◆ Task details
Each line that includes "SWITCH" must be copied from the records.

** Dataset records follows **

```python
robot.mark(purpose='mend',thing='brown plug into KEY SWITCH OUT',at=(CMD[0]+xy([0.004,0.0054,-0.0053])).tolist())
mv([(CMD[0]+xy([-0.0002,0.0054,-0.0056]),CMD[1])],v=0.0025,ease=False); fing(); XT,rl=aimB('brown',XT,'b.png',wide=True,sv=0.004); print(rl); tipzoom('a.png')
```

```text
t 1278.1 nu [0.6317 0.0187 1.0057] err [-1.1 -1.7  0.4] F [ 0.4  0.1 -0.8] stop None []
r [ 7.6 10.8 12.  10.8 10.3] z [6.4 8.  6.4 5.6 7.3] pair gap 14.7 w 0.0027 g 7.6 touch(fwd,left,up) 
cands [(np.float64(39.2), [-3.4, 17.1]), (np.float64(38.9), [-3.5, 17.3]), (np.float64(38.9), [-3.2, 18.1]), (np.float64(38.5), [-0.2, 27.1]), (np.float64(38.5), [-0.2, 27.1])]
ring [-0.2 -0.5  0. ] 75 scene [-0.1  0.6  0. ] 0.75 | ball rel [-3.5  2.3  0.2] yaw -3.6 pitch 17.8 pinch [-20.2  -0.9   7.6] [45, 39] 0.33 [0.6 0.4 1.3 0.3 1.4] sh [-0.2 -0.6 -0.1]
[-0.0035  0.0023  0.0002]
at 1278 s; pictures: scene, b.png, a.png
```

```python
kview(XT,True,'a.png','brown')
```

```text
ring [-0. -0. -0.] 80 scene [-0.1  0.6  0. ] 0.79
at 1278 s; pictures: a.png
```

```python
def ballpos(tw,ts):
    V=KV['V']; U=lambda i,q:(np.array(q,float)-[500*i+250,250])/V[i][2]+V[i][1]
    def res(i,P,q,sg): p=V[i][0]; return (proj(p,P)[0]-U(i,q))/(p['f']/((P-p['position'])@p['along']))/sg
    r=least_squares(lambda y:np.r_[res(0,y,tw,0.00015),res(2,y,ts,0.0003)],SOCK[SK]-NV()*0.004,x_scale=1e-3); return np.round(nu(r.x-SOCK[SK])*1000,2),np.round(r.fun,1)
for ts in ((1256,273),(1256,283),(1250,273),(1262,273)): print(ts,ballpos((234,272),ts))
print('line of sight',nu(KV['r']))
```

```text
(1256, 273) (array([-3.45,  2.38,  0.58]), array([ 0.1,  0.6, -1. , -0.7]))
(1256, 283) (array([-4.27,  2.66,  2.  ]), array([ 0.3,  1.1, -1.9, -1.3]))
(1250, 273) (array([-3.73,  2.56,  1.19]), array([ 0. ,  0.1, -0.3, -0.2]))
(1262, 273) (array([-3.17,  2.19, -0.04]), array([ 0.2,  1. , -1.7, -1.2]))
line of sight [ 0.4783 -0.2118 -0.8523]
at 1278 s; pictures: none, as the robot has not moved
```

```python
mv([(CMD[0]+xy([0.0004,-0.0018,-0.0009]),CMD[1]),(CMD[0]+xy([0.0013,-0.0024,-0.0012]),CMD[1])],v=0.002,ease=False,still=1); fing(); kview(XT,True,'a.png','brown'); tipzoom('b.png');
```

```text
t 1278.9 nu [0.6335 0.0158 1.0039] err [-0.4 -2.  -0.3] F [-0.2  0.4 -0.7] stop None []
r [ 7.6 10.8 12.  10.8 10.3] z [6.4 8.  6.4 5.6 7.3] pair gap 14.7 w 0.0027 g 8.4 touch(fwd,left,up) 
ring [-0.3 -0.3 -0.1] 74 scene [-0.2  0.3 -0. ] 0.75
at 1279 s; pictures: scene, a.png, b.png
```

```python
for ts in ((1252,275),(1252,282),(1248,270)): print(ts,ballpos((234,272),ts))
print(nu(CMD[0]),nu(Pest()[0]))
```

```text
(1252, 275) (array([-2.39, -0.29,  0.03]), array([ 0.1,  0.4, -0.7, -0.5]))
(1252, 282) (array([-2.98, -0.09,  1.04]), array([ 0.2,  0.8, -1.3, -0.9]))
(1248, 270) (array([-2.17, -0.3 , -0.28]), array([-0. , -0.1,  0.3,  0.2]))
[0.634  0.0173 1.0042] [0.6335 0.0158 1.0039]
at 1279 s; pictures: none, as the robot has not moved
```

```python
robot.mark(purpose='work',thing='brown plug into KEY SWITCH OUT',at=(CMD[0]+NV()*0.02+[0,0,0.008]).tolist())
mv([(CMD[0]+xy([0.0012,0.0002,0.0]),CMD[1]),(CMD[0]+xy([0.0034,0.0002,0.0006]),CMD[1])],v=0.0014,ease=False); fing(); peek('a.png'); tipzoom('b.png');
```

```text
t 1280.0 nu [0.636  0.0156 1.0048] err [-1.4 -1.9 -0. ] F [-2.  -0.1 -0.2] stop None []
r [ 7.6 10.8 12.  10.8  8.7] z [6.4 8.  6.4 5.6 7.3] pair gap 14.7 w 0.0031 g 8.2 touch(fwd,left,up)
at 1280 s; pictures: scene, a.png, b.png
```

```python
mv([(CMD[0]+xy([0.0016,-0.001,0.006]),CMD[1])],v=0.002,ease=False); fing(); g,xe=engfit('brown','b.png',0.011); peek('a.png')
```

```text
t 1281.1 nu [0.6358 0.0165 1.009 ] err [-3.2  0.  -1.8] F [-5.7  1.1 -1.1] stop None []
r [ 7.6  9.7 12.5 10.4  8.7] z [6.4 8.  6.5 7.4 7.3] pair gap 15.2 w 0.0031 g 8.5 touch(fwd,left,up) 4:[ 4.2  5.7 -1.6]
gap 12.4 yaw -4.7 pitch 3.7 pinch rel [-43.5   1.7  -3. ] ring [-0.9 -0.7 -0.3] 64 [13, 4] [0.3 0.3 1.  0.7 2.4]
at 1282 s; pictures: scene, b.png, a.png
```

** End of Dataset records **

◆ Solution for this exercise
robot.mark(purpose='mend',thing='brown plug into KEY SWITCH OUT',at=(CMD[0]+xy([0.004,0.0054,-0.0053])).tolist())
robot.mark(purpose='work',thing='brown plug into KEY SWITCH OUT',at=(CMD[0]+NV()*0.02+[0,0,0.008]).tolist())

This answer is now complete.